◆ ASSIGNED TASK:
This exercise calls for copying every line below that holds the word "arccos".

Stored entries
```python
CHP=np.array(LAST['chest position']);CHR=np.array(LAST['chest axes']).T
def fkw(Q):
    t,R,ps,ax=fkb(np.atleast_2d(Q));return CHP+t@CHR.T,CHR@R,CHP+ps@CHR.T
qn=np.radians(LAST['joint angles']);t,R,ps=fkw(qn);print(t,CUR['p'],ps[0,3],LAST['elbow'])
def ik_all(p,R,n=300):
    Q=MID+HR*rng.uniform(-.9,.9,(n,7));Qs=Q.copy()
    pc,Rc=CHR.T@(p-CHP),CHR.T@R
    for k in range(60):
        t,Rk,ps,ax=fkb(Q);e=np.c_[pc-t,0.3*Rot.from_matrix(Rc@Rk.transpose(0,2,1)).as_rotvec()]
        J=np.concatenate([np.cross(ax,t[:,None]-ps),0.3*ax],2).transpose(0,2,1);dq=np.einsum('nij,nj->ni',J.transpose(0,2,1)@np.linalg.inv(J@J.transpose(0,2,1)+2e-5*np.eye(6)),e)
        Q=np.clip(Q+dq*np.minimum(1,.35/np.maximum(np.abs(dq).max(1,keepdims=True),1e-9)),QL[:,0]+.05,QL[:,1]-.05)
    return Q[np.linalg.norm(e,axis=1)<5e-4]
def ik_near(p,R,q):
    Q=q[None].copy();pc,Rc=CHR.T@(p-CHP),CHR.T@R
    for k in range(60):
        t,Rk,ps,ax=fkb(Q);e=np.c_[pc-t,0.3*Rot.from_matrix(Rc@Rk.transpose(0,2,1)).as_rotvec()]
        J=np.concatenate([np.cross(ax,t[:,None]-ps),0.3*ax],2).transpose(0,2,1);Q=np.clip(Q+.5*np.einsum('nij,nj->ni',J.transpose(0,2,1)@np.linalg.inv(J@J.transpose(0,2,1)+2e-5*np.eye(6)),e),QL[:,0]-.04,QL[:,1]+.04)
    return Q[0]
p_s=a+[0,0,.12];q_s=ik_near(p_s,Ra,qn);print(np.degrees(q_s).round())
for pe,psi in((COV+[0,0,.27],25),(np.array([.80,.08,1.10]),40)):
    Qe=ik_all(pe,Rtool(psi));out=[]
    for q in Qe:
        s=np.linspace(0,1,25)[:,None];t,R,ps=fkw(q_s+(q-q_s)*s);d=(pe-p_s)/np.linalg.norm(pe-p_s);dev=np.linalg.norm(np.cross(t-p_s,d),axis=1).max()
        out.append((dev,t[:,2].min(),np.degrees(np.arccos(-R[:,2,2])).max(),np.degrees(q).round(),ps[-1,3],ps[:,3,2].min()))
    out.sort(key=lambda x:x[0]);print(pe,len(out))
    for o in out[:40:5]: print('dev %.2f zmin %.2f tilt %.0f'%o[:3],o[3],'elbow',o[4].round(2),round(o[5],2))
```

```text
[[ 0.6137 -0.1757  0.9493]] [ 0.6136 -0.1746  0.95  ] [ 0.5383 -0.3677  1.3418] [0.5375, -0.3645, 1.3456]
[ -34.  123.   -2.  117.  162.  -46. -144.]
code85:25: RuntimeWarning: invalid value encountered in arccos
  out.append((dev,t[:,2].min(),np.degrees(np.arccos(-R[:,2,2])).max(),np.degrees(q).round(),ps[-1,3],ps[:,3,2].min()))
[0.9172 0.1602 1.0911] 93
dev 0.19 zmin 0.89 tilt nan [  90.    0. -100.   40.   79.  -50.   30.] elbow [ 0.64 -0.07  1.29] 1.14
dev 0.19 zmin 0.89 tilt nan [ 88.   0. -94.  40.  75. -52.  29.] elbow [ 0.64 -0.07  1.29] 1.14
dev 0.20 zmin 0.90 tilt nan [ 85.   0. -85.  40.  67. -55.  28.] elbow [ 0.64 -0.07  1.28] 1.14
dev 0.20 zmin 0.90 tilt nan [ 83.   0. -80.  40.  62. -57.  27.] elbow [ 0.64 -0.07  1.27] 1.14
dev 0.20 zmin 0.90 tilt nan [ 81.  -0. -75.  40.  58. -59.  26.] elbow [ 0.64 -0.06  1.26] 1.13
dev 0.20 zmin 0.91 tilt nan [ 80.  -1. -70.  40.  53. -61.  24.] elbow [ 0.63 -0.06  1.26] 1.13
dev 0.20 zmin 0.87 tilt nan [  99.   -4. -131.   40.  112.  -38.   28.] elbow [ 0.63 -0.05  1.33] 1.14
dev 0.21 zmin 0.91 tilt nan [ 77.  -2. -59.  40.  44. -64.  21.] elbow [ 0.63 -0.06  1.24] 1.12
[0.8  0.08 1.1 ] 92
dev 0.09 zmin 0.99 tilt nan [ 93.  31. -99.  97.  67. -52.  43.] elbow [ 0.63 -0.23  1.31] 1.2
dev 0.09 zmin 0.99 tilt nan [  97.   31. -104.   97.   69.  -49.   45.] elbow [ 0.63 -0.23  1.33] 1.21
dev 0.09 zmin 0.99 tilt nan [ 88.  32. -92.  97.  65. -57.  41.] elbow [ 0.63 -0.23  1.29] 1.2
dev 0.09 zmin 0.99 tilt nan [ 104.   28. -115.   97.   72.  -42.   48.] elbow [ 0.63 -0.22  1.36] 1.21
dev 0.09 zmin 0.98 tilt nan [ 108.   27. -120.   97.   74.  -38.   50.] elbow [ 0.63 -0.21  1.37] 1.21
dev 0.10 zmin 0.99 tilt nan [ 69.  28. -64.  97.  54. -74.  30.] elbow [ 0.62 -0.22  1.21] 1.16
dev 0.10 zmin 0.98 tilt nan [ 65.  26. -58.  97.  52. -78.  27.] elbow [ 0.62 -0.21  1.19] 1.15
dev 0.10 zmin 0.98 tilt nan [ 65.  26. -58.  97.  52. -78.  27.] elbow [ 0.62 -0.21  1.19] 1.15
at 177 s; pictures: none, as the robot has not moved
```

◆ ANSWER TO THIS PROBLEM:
        out.append((dev,t[:,2].min(),np.degrees(np.arccos(-R[:,2,2])).max(),np.degrees(q).round(),ps[-1,3],ps[:,3,2].min()))
code85:25: RuntimeWarning: invalid value encountered in arccos
  out.append((dev,t[:,2].min(),np.degrees(np.arccos(-R[:,2,2])).max(),np.degrees(q).round(),ps[-1,3],ps[:,3,2].min()))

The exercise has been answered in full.